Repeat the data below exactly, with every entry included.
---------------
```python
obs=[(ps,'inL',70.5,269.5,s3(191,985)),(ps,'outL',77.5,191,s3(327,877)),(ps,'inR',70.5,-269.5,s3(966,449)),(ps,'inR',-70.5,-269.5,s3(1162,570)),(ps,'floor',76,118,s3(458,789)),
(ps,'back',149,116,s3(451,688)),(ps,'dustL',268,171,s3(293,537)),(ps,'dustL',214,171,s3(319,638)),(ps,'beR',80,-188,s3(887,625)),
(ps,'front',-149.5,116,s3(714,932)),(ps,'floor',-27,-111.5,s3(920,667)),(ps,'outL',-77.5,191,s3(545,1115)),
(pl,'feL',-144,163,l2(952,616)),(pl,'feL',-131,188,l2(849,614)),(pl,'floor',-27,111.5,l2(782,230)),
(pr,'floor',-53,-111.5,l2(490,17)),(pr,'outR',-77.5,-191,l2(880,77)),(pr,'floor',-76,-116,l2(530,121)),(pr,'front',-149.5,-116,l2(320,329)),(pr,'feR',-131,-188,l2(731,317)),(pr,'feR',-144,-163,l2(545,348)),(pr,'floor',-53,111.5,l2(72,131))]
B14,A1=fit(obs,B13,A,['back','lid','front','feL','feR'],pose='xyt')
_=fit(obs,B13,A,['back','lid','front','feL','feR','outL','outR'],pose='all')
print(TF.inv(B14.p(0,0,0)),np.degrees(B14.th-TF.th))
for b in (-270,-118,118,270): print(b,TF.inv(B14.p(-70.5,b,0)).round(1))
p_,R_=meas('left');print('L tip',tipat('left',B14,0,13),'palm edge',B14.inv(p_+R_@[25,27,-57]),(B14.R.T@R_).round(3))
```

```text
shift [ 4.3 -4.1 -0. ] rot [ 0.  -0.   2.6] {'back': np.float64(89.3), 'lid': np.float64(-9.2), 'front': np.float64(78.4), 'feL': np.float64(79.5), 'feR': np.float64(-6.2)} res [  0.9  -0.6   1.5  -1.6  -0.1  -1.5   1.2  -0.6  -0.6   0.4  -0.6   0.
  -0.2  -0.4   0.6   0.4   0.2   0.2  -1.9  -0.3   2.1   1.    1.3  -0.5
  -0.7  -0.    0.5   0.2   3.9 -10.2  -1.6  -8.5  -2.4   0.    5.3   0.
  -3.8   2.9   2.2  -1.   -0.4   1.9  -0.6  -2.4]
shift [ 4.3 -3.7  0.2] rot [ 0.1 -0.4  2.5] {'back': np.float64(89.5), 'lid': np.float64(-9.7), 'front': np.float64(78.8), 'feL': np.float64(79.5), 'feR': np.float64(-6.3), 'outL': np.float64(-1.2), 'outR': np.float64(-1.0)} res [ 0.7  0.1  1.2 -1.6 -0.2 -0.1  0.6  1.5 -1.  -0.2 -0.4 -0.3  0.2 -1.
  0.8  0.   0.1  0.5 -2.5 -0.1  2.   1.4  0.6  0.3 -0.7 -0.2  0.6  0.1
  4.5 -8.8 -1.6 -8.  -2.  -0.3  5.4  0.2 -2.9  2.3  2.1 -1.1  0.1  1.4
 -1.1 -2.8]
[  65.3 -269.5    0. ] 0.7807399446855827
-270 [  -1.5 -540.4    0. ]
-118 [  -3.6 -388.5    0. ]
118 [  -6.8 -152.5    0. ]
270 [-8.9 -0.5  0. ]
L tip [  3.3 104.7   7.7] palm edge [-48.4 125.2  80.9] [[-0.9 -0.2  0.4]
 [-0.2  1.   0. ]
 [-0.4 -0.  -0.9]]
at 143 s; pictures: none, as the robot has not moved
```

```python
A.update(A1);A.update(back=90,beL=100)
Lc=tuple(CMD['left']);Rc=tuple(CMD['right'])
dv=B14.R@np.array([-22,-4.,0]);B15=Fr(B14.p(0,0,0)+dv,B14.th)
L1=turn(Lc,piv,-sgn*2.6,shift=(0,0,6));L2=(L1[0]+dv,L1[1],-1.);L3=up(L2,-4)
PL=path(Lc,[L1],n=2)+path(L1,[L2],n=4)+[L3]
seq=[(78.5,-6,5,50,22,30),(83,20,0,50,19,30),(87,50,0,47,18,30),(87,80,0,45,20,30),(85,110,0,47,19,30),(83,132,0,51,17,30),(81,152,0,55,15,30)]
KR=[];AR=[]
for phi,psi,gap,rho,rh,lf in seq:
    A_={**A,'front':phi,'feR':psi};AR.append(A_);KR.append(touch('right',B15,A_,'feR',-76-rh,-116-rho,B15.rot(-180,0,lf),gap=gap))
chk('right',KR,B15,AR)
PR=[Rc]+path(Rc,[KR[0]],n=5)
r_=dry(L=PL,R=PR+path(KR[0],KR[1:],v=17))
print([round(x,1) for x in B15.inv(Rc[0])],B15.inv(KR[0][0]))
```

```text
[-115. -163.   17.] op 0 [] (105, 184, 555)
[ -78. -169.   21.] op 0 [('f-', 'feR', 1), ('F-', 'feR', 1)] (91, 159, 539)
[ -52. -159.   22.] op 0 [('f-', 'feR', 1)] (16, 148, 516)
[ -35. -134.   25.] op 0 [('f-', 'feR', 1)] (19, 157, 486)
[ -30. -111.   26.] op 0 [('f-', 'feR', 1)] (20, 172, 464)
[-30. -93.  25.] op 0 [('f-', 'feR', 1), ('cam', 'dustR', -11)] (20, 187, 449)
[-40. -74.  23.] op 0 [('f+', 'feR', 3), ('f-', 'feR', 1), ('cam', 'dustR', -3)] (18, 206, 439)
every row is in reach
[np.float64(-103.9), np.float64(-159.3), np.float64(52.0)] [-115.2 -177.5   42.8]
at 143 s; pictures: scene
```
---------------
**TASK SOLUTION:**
```python
obs=[(ps,'inL',70.5,269.5,s3(191,985)),(ps,'outL',77.5,191,s3(327,877)),(ps,'inR',70.5,-269.5,s3(966,449)),(ps,'inR',-70.5,-269.5,s3(1162,570)),(ps,'floor',76,118,s3(458,789)),
(ps,'back',149,116,s3(451,688)),(ps,'dustL',268,171,s3(293,537)),(ps,'dustL',214,171,s3(319,638)),(ps,'beR',80,-188,s3(887,625)),
(ps,'front',-149.5,116,s3(714,932)),(ps,'floor',-27,-111.5,s3(920,667)),(ps,'outL',-77.5,191,s3(545,1115)),
(pl,'feL',-144,163,l2(952,616)),(pl,'feL',-131,188,l2(849,614)),(pl,'floor',-27,111.5,l2(782,230)),
(pr,'floor',-53,-111.5,l2(490,17)),(pr,'outR',-77.5,-191,l2(880,77)),(pr,'floor',-76,-116,l2(530,121)),(pr,'front',-149.5,-116,l2(320,329)),(pr,'feR',-131,-188,l2(731,317)),(pr,'feR',-144,-163,l2(545,348)),(pr,'floor',-53,111.5,l2(72,131))]
B14,A1=fit(obs,B13,A,['back','lid','front','feL','feR'],pose='xyt')
_=fit(obs,B13,A,['back','lid','front','feL','feR','outL','outR'],pose='all')
print(TF.inv(B14.p(0,0,0)),np.degrees(B14.th-TF.th))
for b in (-270,-118,118,270): print(b,TF.inv(B14.p(-70.5,b,0)).round(1))
p_,R_=meas('left');print('L tip',tipat('left',B14,0,13),'palm edge',B14.inv(p_+R_@[25,27,-57]),(B14.R.T@R_).round(3))
```

```text
shift [ 4.3 -4.1 -0. ] rot [ 0.  -0.   2.6] {'back': np.float64(89.3), 'lid': np.float64(-9.2), 'front': np.float64(78.4), 'feL': np.float64(79.5), 'feR': np.float64(-6.2)} res [  0.9  -0.6   1.5  -1.6  -0.1  -1.5   1.2  -0.6  -0.6   0.4  -0.6   0.
  -0.2  -0.4   0.6   0.4   0.2   0.2  -1.9  -0.3   2.1   1.    1.3  -0.5
  -0.7  -0.    0.5   0.2   3.9 -10.2  -1.6  -8.5  -2.4   0.    5.3   0.
  -3.8   2.9   2.2  -1.   -0.4   1.9  -0.6  -2.4]
shift [ 4.3 -3.7  0.2] rot [ 0.1 -0.4  2.5] {'back': np.float64(89.5), 'lid': np.float64(-9.7), 'front': np.float64(78.8), 'feL': np.float64(79.5), 'feR': np.float64(-6.3), 'outL': np.float64(-1.2), 'outR': np.float64(-1.0)} res [ 0.7  0.1  1.2 -1.6 -0.2 -0.1  0.6  1.5 -1.  -0.2 -0.4 -0.3  0.2 -1.
  0.8  0.   0.1  0.5 -2.5 -0.1  2.   1.4  0.6  0.3 -0.7 -0.2  0.6  0.1
  4.5 -8.8 -1.6 -8.  -2.  -0.3  5.4  0.2 -2.9  2.3  2.1 -1.1  0.1  1.4
 -1.1 -2.8]
[  65.3 -269.5    0. ] 0.7807399446855827
-270 [  -1.5 -540.4    0. ]
-118 [  -3.6 -388.5    0. ]
118 [  -6.8 -152.5    0. ]
270 [-8.9 -0.5  0. ]
L tip [  3.3 104.7   7.7] palm edge [-48.4 125.2  80.9] [[-0.9 -0.2  0.4]
 [-0.2  1.   0. ]
 [-0.4 -0.  -0.9]]
at 143 s; pictures: none, as the robot has not moved
```

```python
A.update(A1);A.update(back=90,beL=100)
Lc=tuple(CMD['left']);Rc=tuple(CMD['right'])
dv=B14.R@np.array([-22,-4.,0]);B15=Fr(B14.p(0,0,0)+dv,B14.th)
L1=turn(Lc,piv,-sgn*2.6,shift=(0,0,6));L2=(L1[0]+dv,L1[1],-1.);L3=up(L2,-4)
PL=path(Lc,[L1],n=2)+path(L1,[L2],n=4)+[L3]
seq=[(78.5,-6,5,50,22,30),(83,20,0,50,19,30),(87,50,0,47,18,30),(87,80,0,45,20,30),(85,110,0,47,19,30),(83,132,0,51,17,30),(81,152,0,55,15,30)]
KR=[];AR=[]
for phi,psi,gap,rho,rh,lf in seq:
    A_={**A,'front':phi,'feR':psi};AR.append(A_);KR.append(touch('right',B15,A_,'feR',-76-rh,-116-rho,B15.rot(-180,0,lf),gap=gap))
chk('right',KR,B15,AR)
PR=[Rc]+path(Rc,[KR[0]],n=5)
r_=dry(L=PL,R=PR+path(KR[0],KR[1:],v=17))
print([round(x,1) for x in B15.inv(Rc[0])],B15.inv(KR[0][0]))
```

```text
[-115. -163.   17.] op 0 [] (105, 184, 555)
[ -78. -169.   21.] op 0 [('f-', 'feR', 1), ('F-', 'feR', 1)] (91, 159, 539)
[ -52. -159.   22.] op 0 [('f-', 'feR', 1)] (16, 148, 516)
[ -35. -134.   25.] op 0 [('f-', 'feR', 1)] (19, 157, 486)
[ -30. -111.   26.] op 0 [('f-', 'feR', 1)] (20, 172, 464)
[-30. -93.  25.] op 0 [('f-', 'feR', 1), ('cam', 'dustR', -11)] (20, 187, 449)
[-40. -74.  23.] op 0 [('f+', 'feR', 3), ('f-', 'feR', 1), ('cam', 'dustR', -3)] (18, 206, 439)
every row is in reach
[np.float64(-103.9), np.float64(-159.3), np.float64(52.0)] [-115.2 -177.5   42.8]
at 143 s; pictures: scene
```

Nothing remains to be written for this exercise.